Lors d’une discussion informelle avec des membres fondateurs de La Louve et des membres très impliqués, a été évoqué l’impact qu’aurait La Louve sur les commerces du quartier. L’un des intervenants, fondateur de La Louve, m’explique l’impact qu’a eu le supermarché PSFC sur le quartier, et anticipe ce qui se passerait dans le cas parisien :

« A New York, c’est ce qui s’est passé. C'est-à-dire que, en fait… cela fait monter la qualité de l’offre alimentaire même dans les petites supérettes… ce qu’on appelle les bodegas, enfin tu vois les petites… le truc où tu vas normalement pour acheter de la bière quand il est tard et… vraiment les petits commerces d’appoint, ils ont commencé à vendre de la bière artisanale… t’offrent des trucs bios… tu as tout hein. Donc, ils ont dû s’adapter. Les gens leur demandaient : « vous savez que cela existe aussi des bières

A partir de cette explication, il anticipe la transformation que pourrait amener La louve : « Une fois que tu auras amené de la qualité à un prix plus abordable, cela va rendre moins intéressant de faire de la basse qualité. Et ce sera, peut-être chez le commerçant primeur qui se dirait[...] « En fait, si je faisais un peu plus, si je me remettais en cause, si je regardais un peu les producteurs et…et si j’essayais de vendre une meilleure qualité plus chère ? » A ce moment-là, il y aura peut-être des services que nous…parce que c’est trop compliqué à gérer…avec des gens qui ne travaillent que trois heures toutes les quatre semaines. Des services ! C'est-à-dire que ton primeur va peut-être se réinventer un peu… être presque plus un traiteur qu’un primeur à faire un service expliquant comment utiliser le produit. Tu vois ? Des services immatériels que les gens seront prêts…tu vois, qu’ils voudront mais qu’ils seront prêts à payer d’une certaine façon… cela vaut mieux pour tout le monde quoi. »130

Lors d’une Assemblée Générale, une coopératrice a posé une question sur l’impact du projet sur la création d’emploi dans le quartier.
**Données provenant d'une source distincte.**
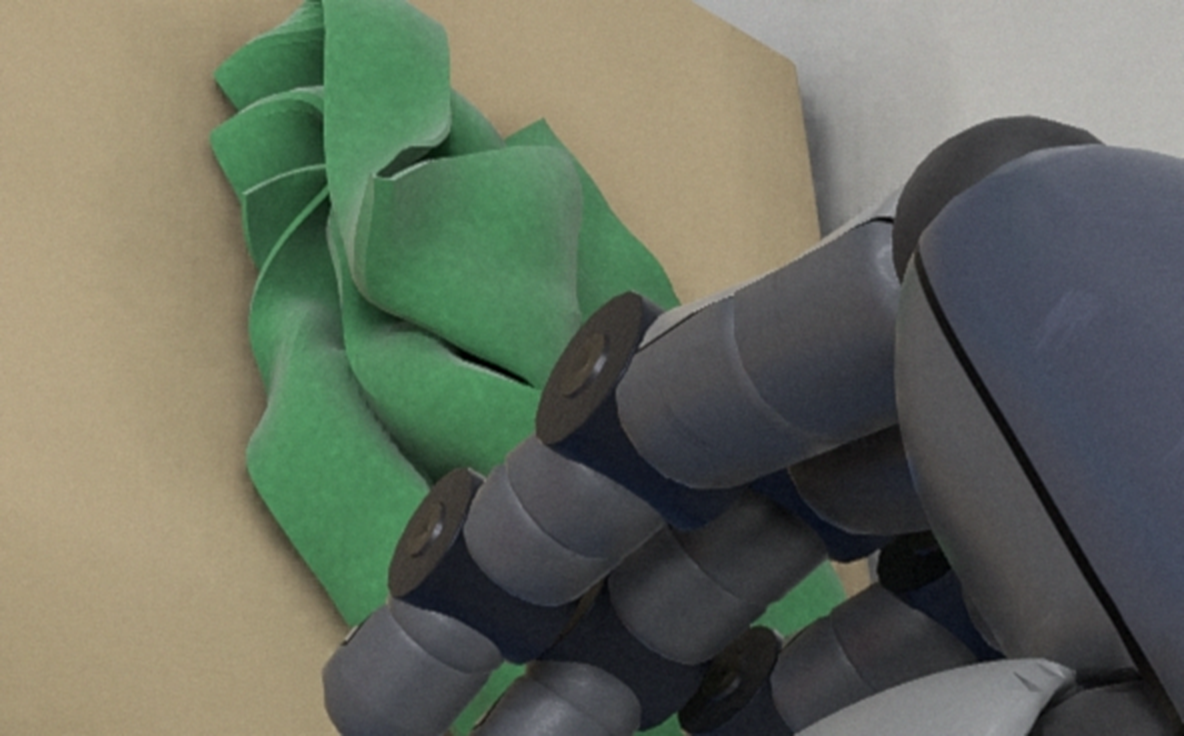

Elle a reçu comme réponse :

« Le groupe “écosystème” a repéré toutes les associations autour de La Louve avec lesquelles nous pourrions avoir des interactions, notamment pour diminuer notre empreinte environnementale. Mais nous n’avons pas fait une démarche spéciale et quantifiée pour créer des emplois. Cependant de façon assez naturelle nous générons une consommation dans les commerces de proximité, comme nous l’avons fait le 6 juin131 »132.

Ainsi, le projet se veut créateur de valeur dans le quartier où il s’installera faute de créer directement de l’emploi.